Reaching over, Margaret patted her hand gently. The patient eyes looked up at her hungrily.

“Oh, Margaret, if I could only know that he was happy! If I could only fill his life wholly, completely, to the brim! I feel so bodiless lying here. Other women must mean so much more to their husbands. I used to pray to die—to be taken away from him. I thought that he would love me better dead. Love doesn’t die that way—it’s living that kills love. And I couldn’t bear to think that I might live to see it die slowly, horribly, little by little; and I watched, oh, so jealously! for the first sign. It’s a dreadful thing to be jealous of life! I have thought that if it could be right for him to marry another woman while I was still his wife—one who could give him all I lack—that I would even be content, if he were only happy! There is just my mind left now for him to love, and the mind, so denied, rusts away.”

“But your soul is alive,” said Margaret softly, “and that is what we love and love with. It seems to me that the most beautiful thing in the world is a love like Melwin’s for you—one that is all spirit. It is like the love of a child for a white star, that is not old and dusty like the earth, but pure and shining and very, very far above its head. When I was little I used to have one particular star that I called my own. I wouldn’t have been happier to have touched it or to have had it any nearer. I was contented just to look up to it and love it.”

“You’re a genuine comforter!” said Lydia, a smile of something more nearly approaching joy than Margaret had yet seen there playing upon her lips. “I am ungrateful. It is wicked of me to repine as I do! God has given me Mell’s love, and every day it winds closer around me. And he loves my soul. I ought to think how much more blest I am than other women whose husbands do not care for them! I ought to spend my time thinking of him and not of myself! Perhaps I could plan more little pleasures for him. We used to make so many pretty surprises for each other, and we got so much happiness out of them. It is the small things in life that please us most. When we were first married, I studied all the little ways.

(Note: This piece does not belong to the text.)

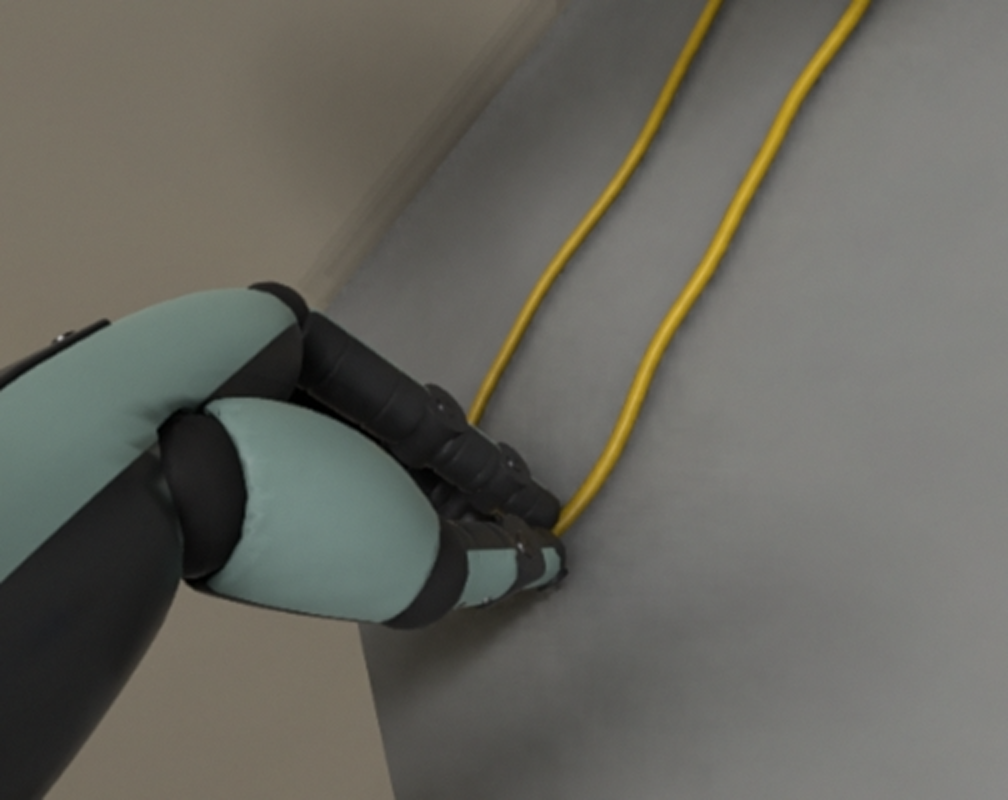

I wore the colors he was fond of, and did my hair as he thought was most becoming. Why, I wouldn’t have put on a ribbon or a flower that I thought he did not like! He set so much store by those things. Do you see that big closet on the other side of the room? Open the door. There are all the dresses that Mell liked me in when we were married. Do you see that pearl liberty silk with the valenciennes? I had that on the last night we ever danced together—the night before I was hurt. He liked me best of all in that.”

She passed her hand caressingly over the shimmering lengths which Margaret had spread out across her knees. “You would look well in such a gown,” she said. “Your hair is like mine was, only a shade darker. Put the skirt on. There! It fits you, too!”

A stir of anticipation, of excitement, overspread her languor. “I want you to do me a favor; I don’t believe you’ll mind! Take dinner to-night with Melwin downstairs. I am tired to-day and I shall go to sleep early. Wear the dress; maybe it will remind him of the way I looked then, when I had the same roses in my cheeks. He called them holly berries. Will you wear it?”

Margaret turned away under pretense of examining the yellow lace. “Oh, yes,” she said, “and I have a cameo pin that will just suit to clasp it at the throat.”

“No, no!” Lydia had half raised herself on her elbow. “In my box on the dresser is a string of pearls. Mell gave me them to go with it.”

She took the ornament and, with an exclamation of delight, unfastened the neck of her nightgown and clasped it around her throat. Dropping her chin to see how the lustreless spheres drooped across the pitiful hollows of her neck, she gave them back with a sigh that was sadder than any words and turned her head wearily on the pillow.

Margaret gathered up the garments tenderly, and bent over and left a light kiss on the faded cheek as she went from the room.